Four years ago, Brenda Colmenares was living in Miami and working in marketing in the food and beverage industry. Her first sign that something was wrong with her health was when she started experiencing double vision.
“At first it was very mild… I thought I was tired and needed new glasses,” she shares. “It was weird… When I first woke up, I was fine. But as the day went on, it got worse.”
One opthamologist couldn’t diagnose her with anything specific. Another prescribed prism glasses. She ended up with an eye patch.
Brenda started to get scared when she had trouble swallowing. Choking on food one day became a terrifying emergency. At the ER, a doctor diagnosed her with MG.
Like many MG patients, she had never heard of the disease and had no idea what it was or what to expect.
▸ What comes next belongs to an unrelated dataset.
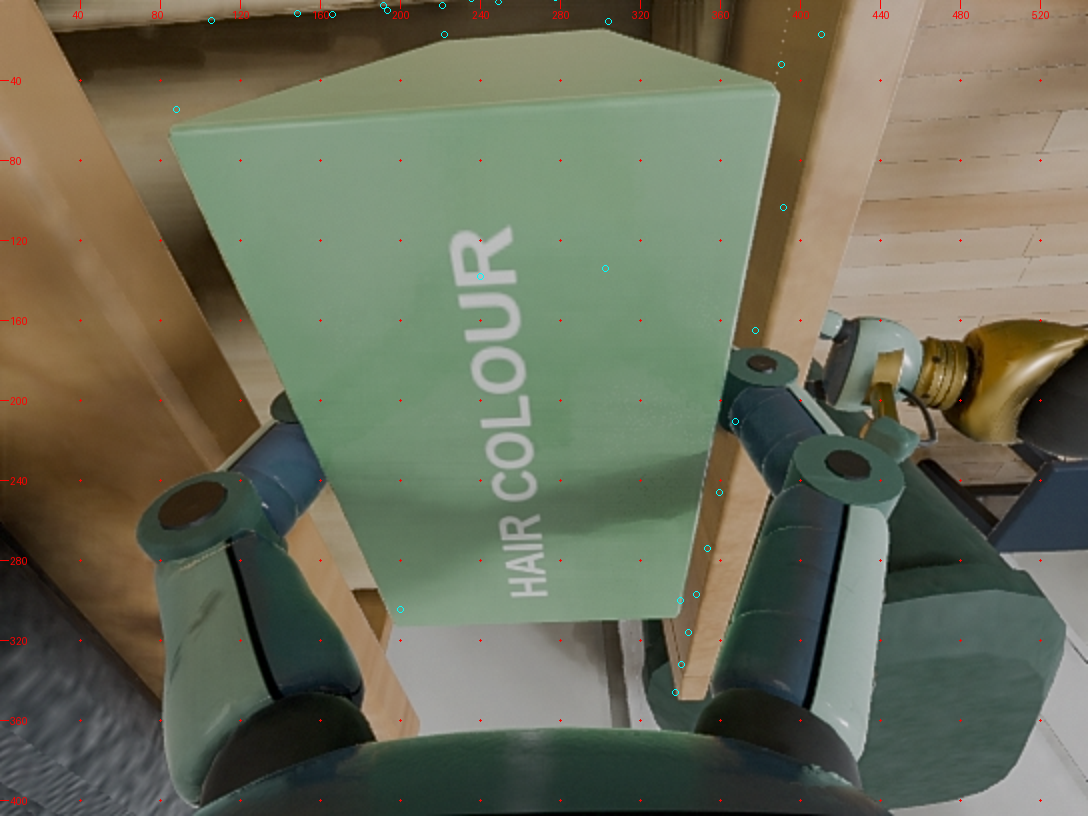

She accepted the treatment plan recommended by the doctor - take prednisone, a steroid commonly used to counteract inflammation. Within 10 days, Brenda’s double vision went away and she felt more energized. But not long after, she began to feel the side effects — loss of appetite, swelling, and hair loss, among others.
She also started IVIg infusions, a common therapy in autoimmune disorders that restores some antibodies to a patient’s blood.
She describes this battle with medication side effects as “the worst part” of her MG experience.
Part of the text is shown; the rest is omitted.